Your Injury Management consultant will have strong relationships with the insurance Dispute Resolution Officers, so as soon a notice of conference has been received, please ensure you consult your allocated Injury Manager. As referred to in the title of this post, conciliation in Victoria is indeed an art form, and ill-prepared parties will walk away from conciliations with potentially displeasing outcomes, which can impact the organisation’s WorkCover premium, as well as workplace dynamics – not just the health and well-being of the claimant.

Guiding the insurer as to the ins and outs of the case, identifying the feasibility of returning to work or other factors are roles of the employer (or preferably your Consultant on your behalf). Your consultant also has the added luxury of being somewhat independent and will not bring emotions or preconceived opinions to a conference, allowing them to convey unbiased viewpoints at the meeting, with the objective of obtaining a fair and equitable result which does not negatively impact the organisation.

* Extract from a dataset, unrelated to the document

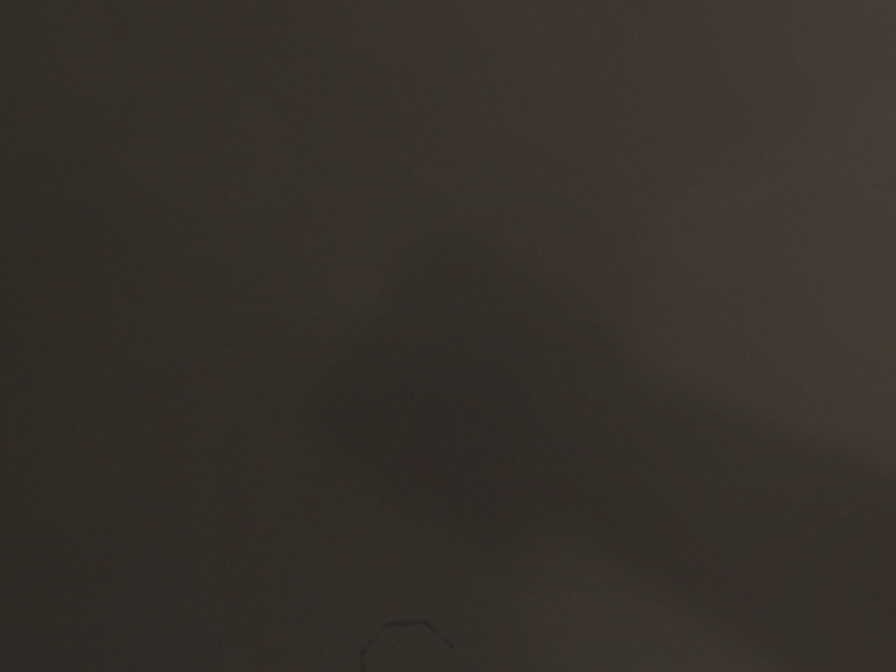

Should you have queries about potential or upcoming conciliations, or wish to seek clarification on past conferences please contact your Injury Manager. Conciliations are often the last port of call to facilitate outcomes or uphold terminations before the matters turn litigious – involving further costs, administrative efforts and are inevitably long term in their tenure.

Please note, the Victorian ACCS and their Conciliation Conference process is specific to Victorian Workers Compensation claims, and is not applicable to claims managed under interstate jurisdictions.